UNESCO Urges Action Against AI-Driven Gender Violence

UNESCO
3 min read

The United Nations Educational, Scientific, and Cultural Organisation (UNESCO) has called for immediate action to protect women journalists and secure safer online spaces, after it revealed that nearly 75% of women journalists experience online harassment, and one in four face physical or death threats. UNESCO noted that with the rise of artificial intelligence-powered tools like deepfakes and automated doxxing, these threats are escalating, creating an alarming new frontier of digital violence.

As highlighted in UNESCO’s 2022 study, The Chilling, the issue extends beyond journalism; globally, 58% of young women and girls have experienced harassment on social media, highlighting the widespread and growing scale of online abuse.

When an AI-generated deepfake of a woman journalist spreads online, it attacks far more than her image; it threatens her credibility, safety, and voice. As generative AI becomes more sophisticated, the digital tools used to intimidate and silence women journalists, and women in general, are growing stronger and more pervasive.

In response, UNESCO is spearheading a campaign with major media outlets to spotlight the rising dangers of AI-driven threats. Women journalists increasingly face gendered disinformation, surveillance, deepfakes, and harassment, a pattern of abuse known as Technology-Facilitated Gender-Based Violence (TFGBV). With the rapid expansion of generative AI, this form of violence has surged, designed to silence, humiliate, and discredit women in journalism.

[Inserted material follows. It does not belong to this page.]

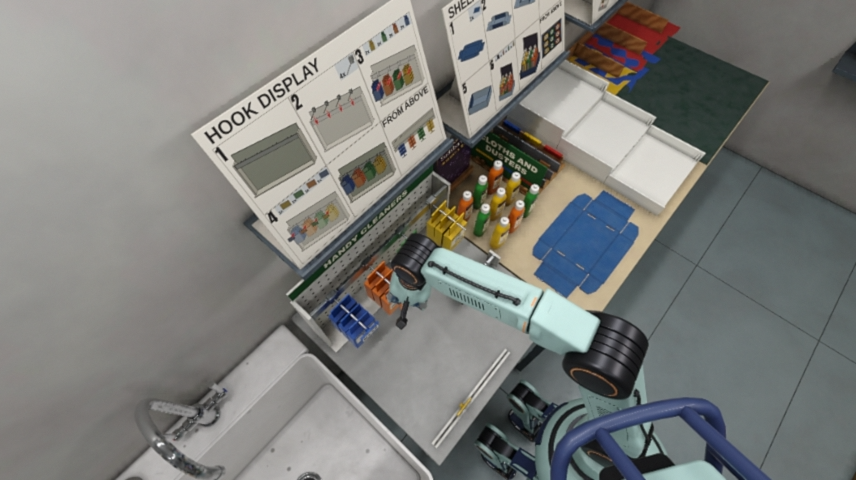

UNESCO’s field research confirms that these trends are happening worldwide. In Zimbabwe, 63% of surveyed women journalists reported experiencing Technology-Facilitated Gender-Based Violence (TFGBV), including hate speech and image-based abuse. Doxxing, the public exposure of private information, is also among the most common forms of online harassment. Alarmingly, these online threats often spill into the physical world, with 14% of women journalists reporting incidents of physical violence linked to digital abuse.

The International Day to End Impunity for Crimes against Journalists (IDEI), observed every November 2, underscores the urgent need to protect journalists and hold perpetrators accountable. IDEI 2025, themed Chat GBV: Raising Awareness on AI-Facilitated Gender-Based Violence Against Women Journalists, aims to confront these growing threats while reinforcing the United Nations Plan of Action on the Safety of Journalists and the Issue of Impunity.

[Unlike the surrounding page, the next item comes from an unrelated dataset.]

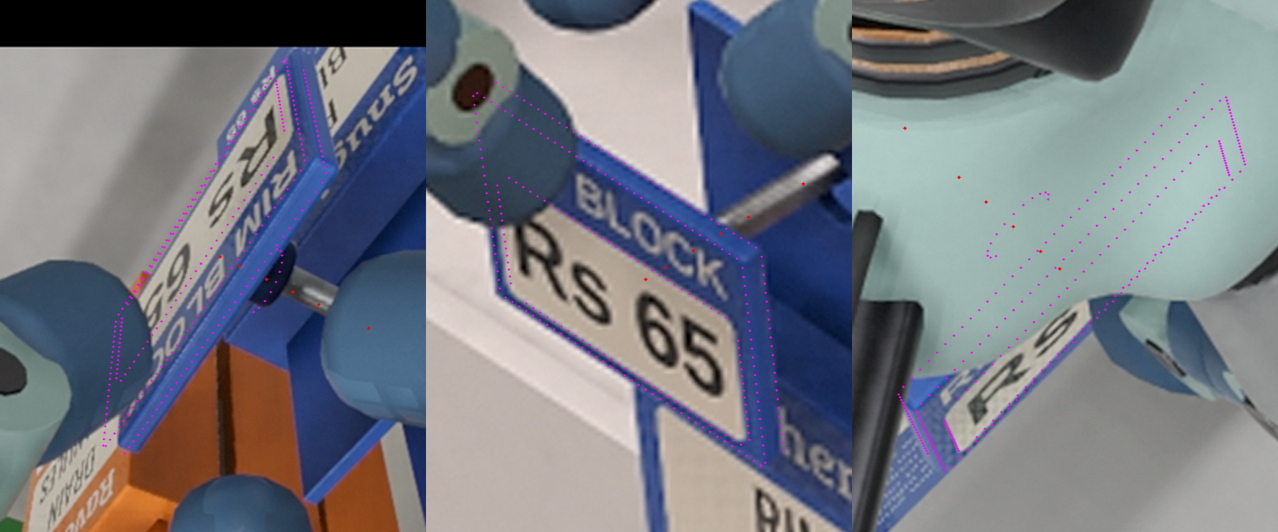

The campaign calls for stronger dialogue, advocacy, and policy action to expose and counter AI-facilitated violence, ensuring safer digital and physical spaces for women journalists.

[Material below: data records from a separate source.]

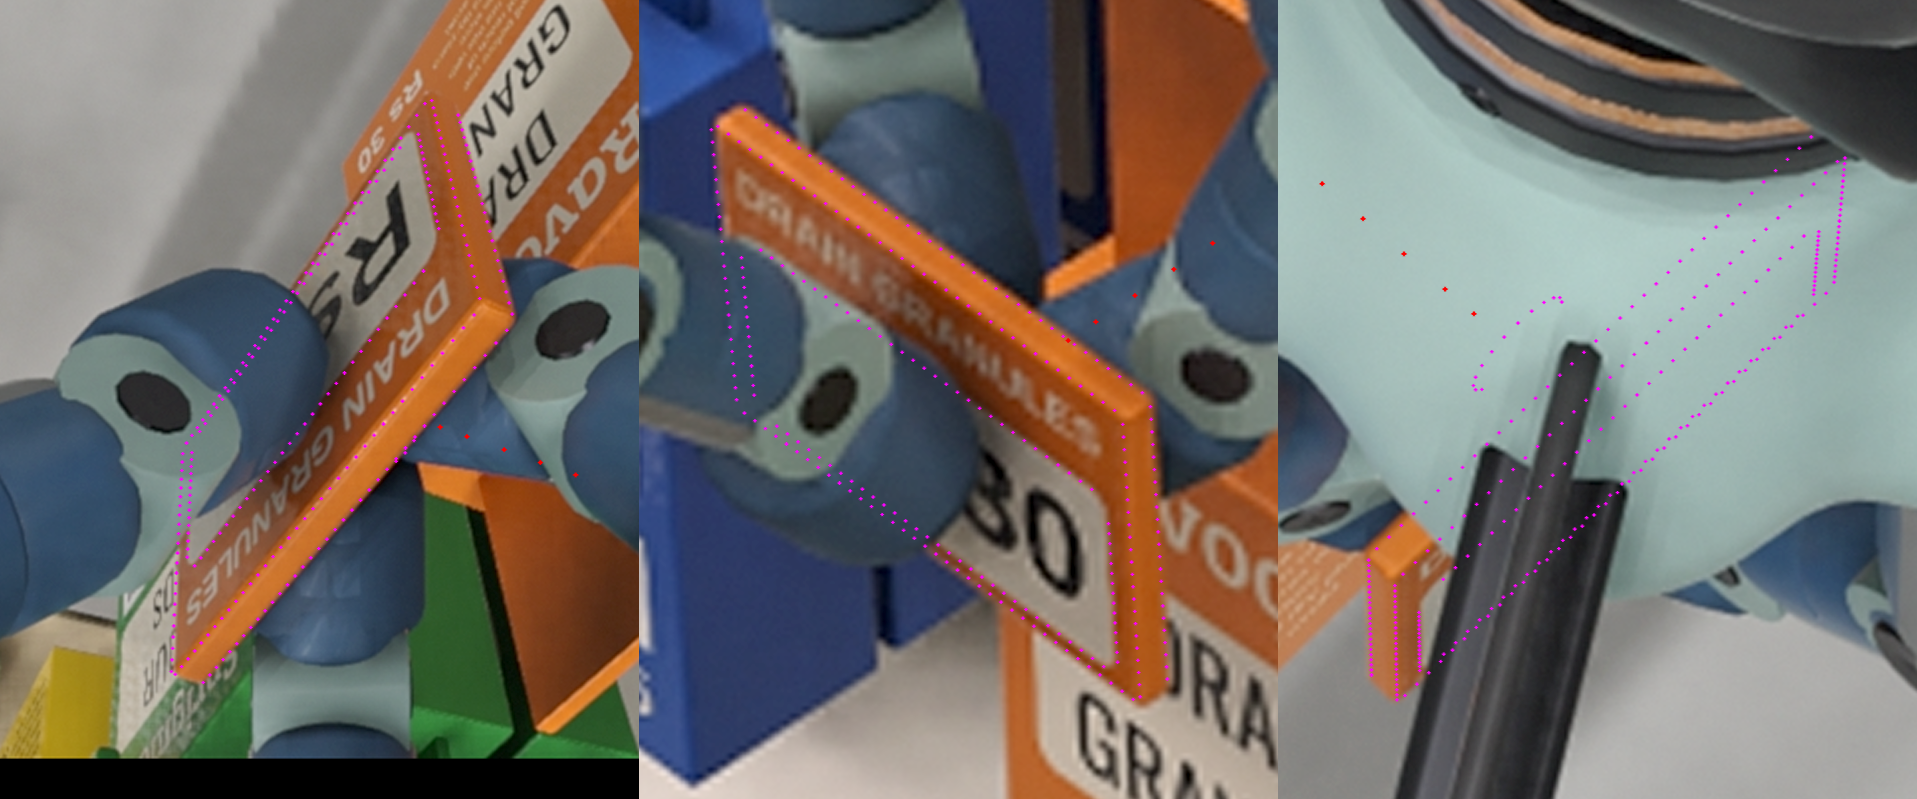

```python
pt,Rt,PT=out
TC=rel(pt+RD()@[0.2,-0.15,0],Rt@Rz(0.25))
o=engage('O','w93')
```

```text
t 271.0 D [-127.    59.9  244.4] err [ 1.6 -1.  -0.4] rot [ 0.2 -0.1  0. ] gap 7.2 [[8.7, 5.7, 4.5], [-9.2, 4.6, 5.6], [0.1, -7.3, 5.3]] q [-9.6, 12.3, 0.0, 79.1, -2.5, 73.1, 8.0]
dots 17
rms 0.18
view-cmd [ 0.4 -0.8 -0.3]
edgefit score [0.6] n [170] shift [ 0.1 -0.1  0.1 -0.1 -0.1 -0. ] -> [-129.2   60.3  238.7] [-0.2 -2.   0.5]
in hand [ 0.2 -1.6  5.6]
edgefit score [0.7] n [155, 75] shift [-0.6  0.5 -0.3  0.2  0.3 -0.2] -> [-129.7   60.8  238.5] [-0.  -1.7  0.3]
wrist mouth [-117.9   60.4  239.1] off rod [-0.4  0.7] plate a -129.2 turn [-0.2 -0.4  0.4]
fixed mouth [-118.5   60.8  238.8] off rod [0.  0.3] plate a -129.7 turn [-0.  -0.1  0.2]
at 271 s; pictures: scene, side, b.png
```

The 2025 IDEI slogan draws attention to the alarming ease with which AI technologies can be misused to silence women journalists, distorting their words, erasing their presence, and amplifying hate. As AI reshapes the information landscape, safeguarding women journalists is essential for protecting freedom of expression for all. UNESCO invites everyone to raise their voice against AI-driven gender-based violence, watch the campaign, and help share its message.